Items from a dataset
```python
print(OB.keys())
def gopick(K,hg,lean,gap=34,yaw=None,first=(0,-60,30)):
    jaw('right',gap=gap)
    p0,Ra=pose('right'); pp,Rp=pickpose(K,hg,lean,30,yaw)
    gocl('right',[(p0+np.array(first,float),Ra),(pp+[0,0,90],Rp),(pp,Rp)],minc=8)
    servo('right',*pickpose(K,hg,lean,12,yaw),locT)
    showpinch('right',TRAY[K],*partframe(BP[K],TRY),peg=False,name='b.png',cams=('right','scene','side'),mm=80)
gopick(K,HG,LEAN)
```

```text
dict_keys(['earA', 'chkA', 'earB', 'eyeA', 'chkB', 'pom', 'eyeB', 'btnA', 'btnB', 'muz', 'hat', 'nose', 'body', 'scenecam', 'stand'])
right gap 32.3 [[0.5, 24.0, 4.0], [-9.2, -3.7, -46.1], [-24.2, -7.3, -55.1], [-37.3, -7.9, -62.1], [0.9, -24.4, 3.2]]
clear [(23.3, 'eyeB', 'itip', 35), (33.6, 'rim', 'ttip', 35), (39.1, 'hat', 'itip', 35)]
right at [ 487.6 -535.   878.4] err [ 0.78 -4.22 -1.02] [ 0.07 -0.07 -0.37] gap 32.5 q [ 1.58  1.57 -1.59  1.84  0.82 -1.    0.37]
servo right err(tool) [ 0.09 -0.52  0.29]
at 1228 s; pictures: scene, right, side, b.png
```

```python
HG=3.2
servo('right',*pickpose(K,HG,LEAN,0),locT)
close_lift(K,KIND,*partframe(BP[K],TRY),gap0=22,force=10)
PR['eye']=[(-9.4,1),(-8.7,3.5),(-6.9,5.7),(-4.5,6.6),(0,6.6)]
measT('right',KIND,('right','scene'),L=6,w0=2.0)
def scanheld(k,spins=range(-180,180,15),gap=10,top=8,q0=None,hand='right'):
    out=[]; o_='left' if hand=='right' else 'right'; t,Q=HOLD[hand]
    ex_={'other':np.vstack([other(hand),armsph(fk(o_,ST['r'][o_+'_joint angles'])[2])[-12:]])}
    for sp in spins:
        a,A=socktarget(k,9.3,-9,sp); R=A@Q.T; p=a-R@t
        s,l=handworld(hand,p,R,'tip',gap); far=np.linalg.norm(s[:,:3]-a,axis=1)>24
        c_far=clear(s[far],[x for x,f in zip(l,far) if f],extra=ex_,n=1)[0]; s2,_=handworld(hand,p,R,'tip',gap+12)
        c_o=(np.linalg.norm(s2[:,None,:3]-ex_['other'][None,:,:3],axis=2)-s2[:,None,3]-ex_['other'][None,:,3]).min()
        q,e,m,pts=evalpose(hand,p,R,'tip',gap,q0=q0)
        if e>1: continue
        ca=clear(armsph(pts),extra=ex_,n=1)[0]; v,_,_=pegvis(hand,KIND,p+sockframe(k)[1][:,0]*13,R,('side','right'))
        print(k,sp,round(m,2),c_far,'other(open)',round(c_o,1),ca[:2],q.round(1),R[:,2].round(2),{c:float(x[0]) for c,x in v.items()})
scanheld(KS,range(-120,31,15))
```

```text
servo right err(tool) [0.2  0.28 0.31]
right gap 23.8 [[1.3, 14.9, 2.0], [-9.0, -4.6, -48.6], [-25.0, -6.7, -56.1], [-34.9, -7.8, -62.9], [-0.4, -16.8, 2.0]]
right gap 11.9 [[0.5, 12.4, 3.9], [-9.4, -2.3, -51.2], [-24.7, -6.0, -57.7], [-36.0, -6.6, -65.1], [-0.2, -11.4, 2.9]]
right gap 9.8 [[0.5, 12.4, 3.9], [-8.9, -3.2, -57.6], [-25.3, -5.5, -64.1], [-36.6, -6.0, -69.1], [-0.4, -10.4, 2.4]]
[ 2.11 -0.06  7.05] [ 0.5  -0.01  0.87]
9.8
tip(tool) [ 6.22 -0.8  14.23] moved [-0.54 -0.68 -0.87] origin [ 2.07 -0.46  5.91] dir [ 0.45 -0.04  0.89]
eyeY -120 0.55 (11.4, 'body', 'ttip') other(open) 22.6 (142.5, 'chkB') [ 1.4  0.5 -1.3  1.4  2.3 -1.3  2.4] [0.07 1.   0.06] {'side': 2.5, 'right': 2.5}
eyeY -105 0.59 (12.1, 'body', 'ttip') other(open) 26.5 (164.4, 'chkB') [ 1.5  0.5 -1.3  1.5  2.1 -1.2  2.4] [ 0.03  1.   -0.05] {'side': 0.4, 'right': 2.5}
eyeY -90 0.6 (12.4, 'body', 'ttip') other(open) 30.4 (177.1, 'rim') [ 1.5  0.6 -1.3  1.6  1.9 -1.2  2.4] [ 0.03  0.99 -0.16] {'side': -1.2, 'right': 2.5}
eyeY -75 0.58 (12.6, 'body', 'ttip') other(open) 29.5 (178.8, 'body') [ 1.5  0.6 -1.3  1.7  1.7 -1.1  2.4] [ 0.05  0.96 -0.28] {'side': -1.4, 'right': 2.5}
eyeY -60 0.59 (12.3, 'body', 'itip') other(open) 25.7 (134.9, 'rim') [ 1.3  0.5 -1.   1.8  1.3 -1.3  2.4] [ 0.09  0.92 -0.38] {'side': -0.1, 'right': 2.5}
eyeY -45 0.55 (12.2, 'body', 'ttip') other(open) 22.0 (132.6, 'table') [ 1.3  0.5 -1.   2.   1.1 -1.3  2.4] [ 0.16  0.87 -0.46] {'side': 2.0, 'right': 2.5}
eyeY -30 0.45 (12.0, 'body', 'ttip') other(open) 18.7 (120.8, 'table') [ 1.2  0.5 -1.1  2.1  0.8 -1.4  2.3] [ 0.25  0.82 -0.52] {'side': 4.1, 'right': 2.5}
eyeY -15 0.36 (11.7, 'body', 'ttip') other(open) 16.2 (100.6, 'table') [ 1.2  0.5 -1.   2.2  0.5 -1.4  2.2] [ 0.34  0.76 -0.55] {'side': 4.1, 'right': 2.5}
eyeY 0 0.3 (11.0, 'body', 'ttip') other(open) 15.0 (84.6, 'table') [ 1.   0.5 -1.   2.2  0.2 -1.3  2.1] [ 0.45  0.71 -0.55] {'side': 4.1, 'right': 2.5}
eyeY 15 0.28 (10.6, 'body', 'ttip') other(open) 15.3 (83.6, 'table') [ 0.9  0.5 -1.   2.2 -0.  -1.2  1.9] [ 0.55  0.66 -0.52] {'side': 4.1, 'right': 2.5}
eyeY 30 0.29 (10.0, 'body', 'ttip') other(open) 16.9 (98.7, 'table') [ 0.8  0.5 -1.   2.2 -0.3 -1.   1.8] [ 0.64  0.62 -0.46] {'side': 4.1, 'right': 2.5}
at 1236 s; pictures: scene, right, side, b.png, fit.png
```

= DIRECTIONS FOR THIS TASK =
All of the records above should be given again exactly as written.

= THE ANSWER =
```python
print(OB.keys())
def gopick(K,hg,lean,gap=34,yaw=None,first=(0,-60,30)):
    jaw('right',gap=gap)
    p0,Ra=pose('right'); pp,Rp=pickpose(K,hg,lean,30,yaw)
    gocl('right',[(p0+np.array(first,float),Ra),(pp+[0,0,90],Rp),(pp,Rp)],minc=8)
    servo('right',*pickpose(K,hg,lean,12,yaw),locT)
    showpinch('right',TRAY[K],*partframe(BP[K],TRY),peg=False,name='b.png',cams=('right','scene','side'),mm=80)
gopick(K,HG,LEAN)
```

```text
dict_keys(['earA', 'chkA', 'earB', 'eyeA', 'chkB', 'pom', 'eyeB', 'btnA', 'btnB', 'muz', 'hat', 'nose', 'body', 'scenecam', 'stand'])
right gap 32.3 [[0.5, 24.0, 4.0], [-9.2, -3.7, -46.1], [-24.2, -7.3, -55.1], [-37.3, -7.9, -62.1], [0.9, -24.4, 3.2]]
clear [(23.3, 'eyeB', 'itip', 35), (33.6, 'rim', 'ttip', 35), (39.1, 'hat', 'itip', 35)]
right at [ 487.6 -535.   878.4] err [ 0.78 -4.22 -1.02] [ 0.07 -0.07 -0.37] gap 32.5 q [ 1.58  1.57 -1.59  1.84  0.82 -1.    0.37]
servo right err(tool) [ 0.09 -0.52  0.29]
at 1228 s; pictures: scene, right, side, b.png
```

```python
HG=3.2
servo('right',*pickpose(K,HG,LEAN,0),locT)
close_lift(K,KIND,*partframe(BP[K],TRY),gap0=22,force=10)
PR['eye']=[(-9.4,1),(-8.7,3.5),(-6.9,5.7),(-4.5,6.6),(0,6.6)]
measT('right',KIND,('right','scene'),L=6,w0=2.0)
def scanheld(k,spins=range(-180,180,15),gap=10,top=8,q0=None,hand='right'):
    out=[]; o_='left' if hand=='right' else 'right'; t,Q=HOLD[hand]
    ex_={'other':np.vstack([other(hand),armsph(fk(o_,ST['r'][o_+'_joint angles'])[2])[-12:]])}
    for sp in spins:
        a,A=socktarget(k,9.3,-9,sp); R=A@Q.T; p=a-R@t
        s,l=handworld(hand,p,R,'tip',gap); far=np.linalg.norm(s[:,:3]-a,axis=1)>24
        c_far=clear(s[far],[x for x,f in zip(l,far) if f],extra=ex_,n=1)[0]; s2,_=handworld(hand,p,R,'tip',gap+12)
        c_o=(np.linalg.norm(s2[:,None,:3]-ex_['other'][None,:,:3],axis=2)-s2[:,None,3]-ex_['other'][None,:,3]).min()
        q,e,m,pts=evalpose(hand,p,R,'tip',gap,q0=q0)
        if e>1: continue
        ca=clear(armsph(pts),extra=ex_,n=1)[0]; v,_,_=pegvis(hand,KIND,p+sockframe(k)[1][:,0]*13,R,('side','right'))
        print(k,sp,round(m,2),c_far,'other(open)',round(c_o,1),ca[:2],q.round(1),R[:,2].round(2),{c:float(x[0]) for c,x in v.items()})
scanheld(KS,range(-120,31,15))
```

```text
servo right err(tool) [0.2  0.28 0.31]
right gap 23.8 [[1.3, 14.9, 2.0], [-9.0, -4.6, -48.6], [-25.0, -6.7, -56.1], [-34.9, -7.8, -62.9], [-0.4, -16.8, 2.0]]
right gap 11.9 [[0.5, 12.4, 3.9], [-9.4, -2.3, -51.2], [-24.7, -6.0, -57.7], [-36.0, -6.6, -65.1], [-0.2, -11.4, 2.9]]
right gap 9.8 [[0.5, 12.4, 3.9], [-8.9, -3.2, -57.6], [-25.3, -5.5, -64.1], [-36.6, -6.0, -69.1], [-0.4, -10.4, 2.4]]
[ 2.11 -0.06  7.05] [ 0.5  -0.01  0.87]
9.8
tip(tool) [ 6.22 -0.8  14.23] moved [-0.54 -0.68 -0.87] origin [ 2.07 -0.46  5.91] dir [ 0.45 -0.04  0.89]
eyeY -120 0.55 (11.4, 'body', 'ttip') other(open) 22.6 (142.5, 'chkB') [ 1.4  0.5 -1.3  1.4  2.3 -1.3  2.4] [0.07 1.   0.06] {'side': 2.5, 'right': 2.5}
eyeY -105 0.59 (12.1, 'body', 'ttip') other(open) 26.5 (164.4, 'chkB') [ 1.5  0.5 -1.3  1.5  2.1 -1.2  2.4] [ 0.03  1.   -0.05] {'side': 0.4, 'right': 2.5}
eyeY -90 0.6 (12.4, 'body', 'ttip') other(open) 30.4 (177.1, 'rim') [ 1.5  0.6 -1.3  1.6  1.9 -1.2  2.4] [ 0.03  0.99 -0.16] {'side': -1.2, 'right': 2.5}
eyeY -75 0.58 (12.6, 'body', 'ttip') other(open) 29.5 (178.8, 'body') [ 1.5  0.6 -1.3  1.7  1.7 -1.1  2.4] [ 0.05  0.96 -0.28] {'side': -1.4, 'right': 2.5}
eyeY -60 0.59 (12.3, 'body', 'itip') other(open) 25.7 (134.9, 'rim') [ 1.3  0.5 -1.   1.8  1.3 -1.3  2.4] [ 0.09  0.92 -0.38] {'side': -0.1, 'right': 2.5}
eyeY -45 0.55 (12.2, 'body', 'ttip') other(open) 22.0 (132.6, 'table') [ 1.3  0.5 -1.   2.   1.1 -1.3  2.4] [ 0.16  0.87 -0.46] {'side': 2.0, 'right': 2.5}
eyeY -30 0.45 (12.0, 'body', 'ttip') other(open) 18.7 (120.8, 'table') [ 1.2  0.5 -1.1  2.1  0.8 -1.4  2.3] [ 0.25  0.82 -0.52] {'side': 4.1, 'right': 2.5}
eyeY -15 0.36 (11.7, 'body', 'ttip') other(open) 16.2 (100.6, 'table') [ 1.2  0.5 -1.   2.2  0.5 -1.4  2.2] [ 0.34  0.76 -0.55] {'side': 4.1, 'right': 2.5}
eyeY 0 0.3 (11.0, 'body', 'ttip') other(open) 15.0 (84.6, 'table') [ 1.   0.5 -1.   2.2  0.2 -1.3  2.1] [ 0.45  0.71 -0.55] {'side': 4.1, 'right': 2.5}
eyeY 15 0.28 (10.6, 'body', 'ttip') other(open) 15.3 (83.6, 'table') [ 0.9  0.5 -1.   2.2 -0.  -1.2  1.9] [ 0.55  0.66 -0.52] {'side': 4.1, 'right': 2.5}
eyeY 30 0.29 (10.0, 'body', 'ttip') other(open) 16.9 (98.7, 'table') [ 0.8  0.5 -1.   2.2 -0.3 -1.   1.8] [ 0.64  0.62 -0.46] {'side': 4.1, 'right': 2.5}
at 1236 s; pictures: scene, right, side, b.png, fit.png
```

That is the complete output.